AN INSPIRATION—ON ANY DAY

“Our scientific power has outrun our spiritual power. We have guided missiles and misguided men.”  — Martin Luther King, Jr.

TO THOSE OF YOU WHO KNOW MY WORK, it’s common knowledge that I admire Martin Luther King, Jr. immensely. He was front-and-center in my documentary on race relations called THE WAR WITHIN and was the driving force behind my comparative analysis of the Civil Rights movement and the Health Freedom movement in my 1993 film LET TRUTH BE THE BIAS, which was narrated by James Earl Jones. In 2005 he was featured again in my documentary WE BECOME SILENT, a film about "Free Trade," multinational corporations, and something called "Codex Alimentarius." That film, produced in mere months, was narrated by the internationally revered actress, Dame Judi Dench.

As it happens so often with artists, the title for WE BECOME SILENT came as an inspiration in the middle of the night. It was 3:00 a.m., I believe, and I was in the midst of 17-20 hour days. I was determined to produce an honest film about the dangers of Codex and the deleterious effects of “free trade.” As I began to doze deeper into my well-earned slumber, I heard Dr. King’s voice say, “Our lives begin to end the moment we become silent about things that matter.” 

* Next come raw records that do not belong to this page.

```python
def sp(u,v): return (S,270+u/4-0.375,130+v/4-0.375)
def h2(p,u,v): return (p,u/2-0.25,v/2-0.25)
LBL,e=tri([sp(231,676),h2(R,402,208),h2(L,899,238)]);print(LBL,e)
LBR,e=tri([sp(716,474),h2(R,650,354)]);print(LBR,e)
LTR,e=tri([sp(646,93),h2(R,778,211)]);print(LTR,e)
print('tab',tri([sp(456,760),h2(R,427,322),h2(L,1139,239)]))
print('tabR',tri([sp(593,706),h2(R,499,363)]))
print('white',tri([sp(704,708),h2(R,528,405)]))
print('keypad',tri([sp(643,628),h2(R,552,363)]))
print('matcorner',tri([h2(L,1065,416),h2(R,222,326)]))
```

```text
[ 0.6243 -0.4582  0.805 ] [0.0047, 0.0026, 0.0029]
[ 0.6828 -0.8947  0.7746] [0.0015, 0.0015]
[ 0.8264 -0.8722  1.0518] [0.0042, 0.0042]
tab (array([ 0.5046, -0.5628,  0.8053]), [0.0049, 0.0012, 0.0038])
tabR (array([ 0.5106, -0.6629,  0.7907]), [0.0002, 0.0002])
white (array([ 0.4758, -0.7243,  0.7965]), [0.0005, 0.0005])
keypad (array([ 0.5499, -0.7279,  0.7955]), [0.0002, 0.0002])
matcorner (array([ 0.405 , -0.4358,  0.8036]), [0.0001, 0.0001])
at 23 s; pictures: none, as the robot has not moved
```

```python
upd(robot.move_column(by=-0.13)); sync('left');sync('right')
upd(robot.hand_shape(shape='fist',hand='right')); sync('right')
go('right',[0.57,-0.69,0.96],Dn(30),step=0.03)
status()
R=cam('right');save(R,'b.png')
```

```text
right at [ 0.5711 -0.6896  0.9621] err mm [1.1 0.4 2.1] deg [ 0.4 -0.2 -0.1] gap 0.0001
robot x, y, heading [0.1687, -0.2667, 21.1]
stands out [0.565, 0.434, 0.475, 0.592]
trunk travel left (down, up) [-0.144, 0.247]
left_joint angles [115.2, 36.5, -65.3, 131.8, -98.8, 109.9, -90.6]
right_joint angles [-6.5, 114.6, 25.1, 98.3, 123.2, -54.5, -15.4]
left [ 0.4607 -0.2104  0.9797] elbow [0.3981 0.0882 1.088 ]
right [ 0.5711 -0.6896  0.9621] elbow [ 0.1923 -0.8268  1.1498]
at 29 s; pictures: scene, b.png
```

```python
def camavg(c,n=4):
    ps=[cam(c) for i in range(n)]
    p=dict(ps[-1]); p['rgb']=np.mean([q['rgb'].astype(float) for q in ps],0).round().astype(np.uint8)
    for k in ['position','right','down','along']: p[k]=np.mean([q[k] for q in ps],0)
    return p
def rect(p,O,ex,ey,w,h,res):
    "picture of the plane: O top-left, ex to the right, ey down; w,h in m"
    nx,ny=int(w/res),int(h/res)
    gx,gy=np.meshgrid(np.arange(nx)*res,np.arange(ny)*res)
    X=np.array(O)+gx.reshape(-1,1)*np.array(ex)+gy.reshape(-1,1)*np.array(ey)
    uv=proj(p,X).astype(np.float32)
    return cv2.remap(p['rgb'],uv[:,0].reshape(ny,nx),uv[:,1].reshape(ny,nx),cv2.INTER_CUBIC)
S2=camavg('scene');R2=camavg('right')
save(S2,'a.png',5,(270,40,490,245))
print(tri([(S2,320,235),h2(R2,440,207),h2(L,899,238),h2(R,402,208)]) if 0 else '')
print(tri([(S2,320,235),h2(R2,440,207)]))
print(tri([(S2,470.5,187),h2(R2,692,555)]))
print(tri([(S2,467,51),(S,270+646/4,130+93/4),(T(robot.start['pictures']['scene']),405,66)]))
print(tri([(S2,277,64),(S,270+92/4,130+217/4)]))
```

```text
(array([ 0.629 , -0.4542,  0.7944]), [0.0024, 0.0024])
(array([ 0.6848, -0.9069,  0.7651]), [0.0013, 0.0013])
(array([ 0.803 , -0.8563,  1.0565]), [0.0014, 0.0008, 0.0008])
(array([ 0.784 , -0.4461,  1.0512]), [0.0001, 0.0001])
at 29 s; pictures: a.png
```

Spaced out and disoriented, I sat straight up in bed. The words I heard the strongest were "we become silent," and a few hours later, well, after at least one cup of coffee, I discerned that these three words would make a great title for the film. After all, they had been whispered to me in the middle of the night by the most powerful speaker in American history, and "we become silent" seamlessly correlated to the scheming of governments, big business, bureaucrats and other dirty dealers who incessantly try to assert their will over the rest of us. Their collective goal, of course, is to eliminate medical freedom of choice and to keep the status quo in tact. Then — as now — they want us to simply shut up. 

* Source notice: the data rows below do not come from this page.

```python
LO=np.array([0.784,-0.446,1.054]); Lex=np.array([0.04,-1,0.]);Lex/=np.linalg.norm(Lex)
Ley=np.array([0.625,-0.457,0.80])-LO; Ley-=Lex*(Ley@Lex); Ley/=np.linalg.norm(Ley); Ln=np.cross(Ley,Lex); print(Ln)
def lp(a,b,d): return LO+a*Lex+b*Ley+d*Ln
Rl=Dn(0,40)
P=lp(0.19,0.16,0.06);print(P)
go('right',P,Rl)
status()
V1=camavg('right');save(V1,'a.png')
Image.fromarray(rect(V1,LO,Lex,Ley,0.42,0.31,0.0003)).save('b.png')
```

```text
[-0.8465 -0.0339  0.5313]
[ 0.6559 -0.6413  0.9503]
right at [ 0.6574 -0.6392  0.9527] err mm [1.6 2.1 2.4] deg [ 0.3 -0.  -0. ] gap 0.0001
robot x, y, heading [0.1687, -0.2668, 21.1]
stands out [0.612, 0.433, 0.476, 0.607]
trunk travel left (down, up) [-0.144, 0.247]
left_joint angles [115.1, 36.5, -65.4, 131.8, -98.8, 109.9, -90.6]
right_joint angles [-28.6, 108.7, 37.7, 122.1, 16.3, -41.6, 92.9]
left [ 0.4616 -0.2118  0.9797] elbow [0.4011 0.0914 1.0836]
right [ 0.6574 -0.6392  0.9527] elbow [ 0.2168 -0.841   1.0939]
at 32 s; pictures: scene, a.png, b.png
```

With the FDA ‘walking point,’ they have tried mightily to achieve their monopolistic goals through regulations, by banning health books from health food stores, through ridiculous undercover sting operations, the falsification of scientific research, and worst of all, through guns-draw raids at holistic clinics and even health food stores. 


This is not America.

So once again — in the middle of the night — Dr. King played a pivotal role in my professional and personal life. His moral clarity helped align my values and put the struggle for medical freedom of choice into perspective. Oh, and by the way, since people love the title WE BECOME SILENT, it is only fitting to give credit where credit is due.


I am reminded of something that occurred during a screening of LET TRUTH BE THE BIAS in 1994. There’s a scene in the documentary where hordes of armed policemen—with batons at the ready and with the strength of a football team pushing a blocking ‘sled’ — thrust dozens of African Americans backwards. Elderly men, women and children are forced to the ground—and are trampled in the ensuing melee. While this scene was playing out, I heard someone comment rather loudly, “Hey, this guy must be a liberal” — as if showing the struggle for basic human rights was somehow a liberal issue.

Today, we should all humbly acknowledge that there is much more work to do. 

As a humanistic writer, I have often been compelled to take the path less traveled — to follow my innate sense of right and wrong. As one who vividly recalls the assassination of Dr. King in 1968, I can attest that many of the ideals he put forth during his short time on this planet are indelibly branded into my heart and soul. 

We should all honor Dr. King for blazing a peaceful trail to positive change. We can learn from not only his courage in challenging injustices, but from his unyielding vision of fairness and equality. “Life's most persistent and urgent question,” said Dr. King, “is, 'What are you doing for others?'”

Amen, Reverend Dr. King. Amen. 


Your words are an inspiration — on any day.